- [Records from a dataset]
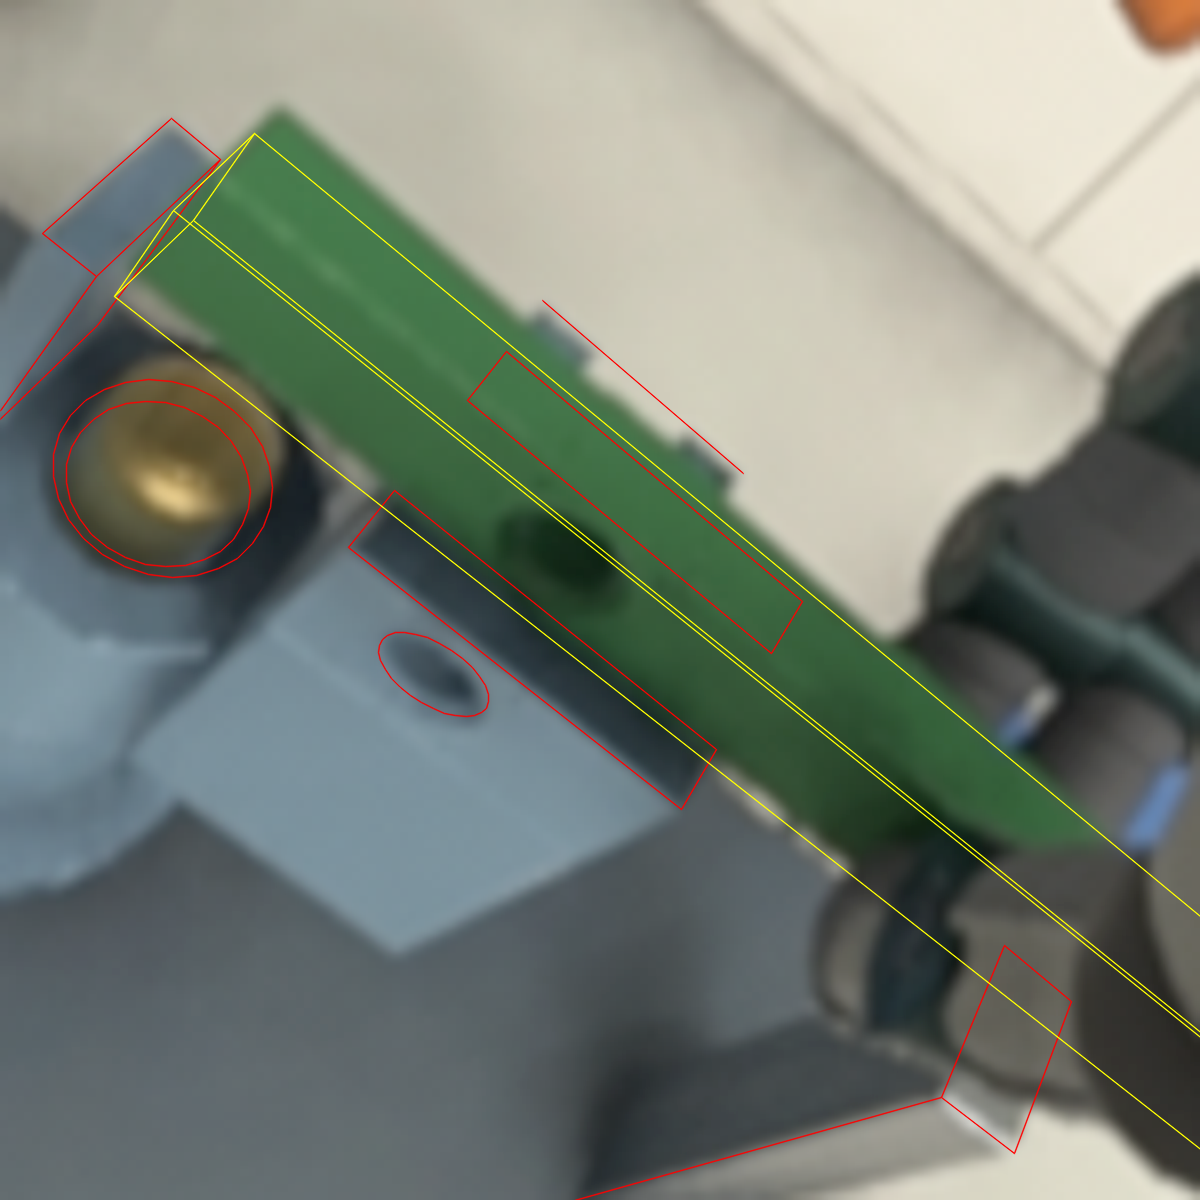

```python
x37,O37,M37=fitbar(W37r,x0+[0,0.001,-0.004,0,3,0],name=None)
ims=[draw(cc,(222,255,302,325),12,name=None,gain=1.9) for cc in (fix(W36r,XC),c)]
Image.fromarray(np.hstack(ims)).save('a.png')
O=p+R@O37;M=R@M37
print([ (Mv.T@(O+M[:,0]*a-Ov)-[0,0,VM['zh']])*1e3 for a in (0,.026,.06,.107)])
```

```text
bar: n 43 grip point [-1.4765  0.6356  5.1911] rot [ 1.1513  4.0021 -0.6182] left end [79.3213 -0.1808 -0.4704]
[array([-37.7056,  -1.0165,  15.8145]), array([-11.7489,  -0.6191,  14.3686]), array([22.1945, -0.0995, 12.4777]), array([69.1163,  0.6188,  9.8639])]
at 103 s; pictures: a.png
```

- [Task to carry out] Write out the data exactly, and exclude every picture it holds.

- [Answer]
```python
x37,O37,M37=fitbar(W37r,x0+[0,0.001,-0.004,0,3,0],name=None)
ims=[draw(cc,(222,255,302,325),12,name=None,gain=1.9) for cc in (fix(W36r,XC),c)]
Image.fromarray(np.hstack(ims)).save('a.png')
O=p+R@O37;M=R@M37
print([ (Mv.T@(O+M[:,0]*a-Ov)-[0,0,VM['zh']])*1e3 for a in (0,.026,.06,.107)])
```

```text
bar: n 43 grip point [-1.4765  0.6356  5.1911] rot [ 1.1513  4.0021 -0.6182] left end [79.3213 -0.1808 -0.4704]
[array([-37.7056,  -1.0165,  15.8145]), array([-11.7489,  -0.6191,  14.3686]), array([22.1945, -0.0995, 12.4777]), array([69.1163,  0.6188,  9.8639])]
at 103 s; pictures: a.png
```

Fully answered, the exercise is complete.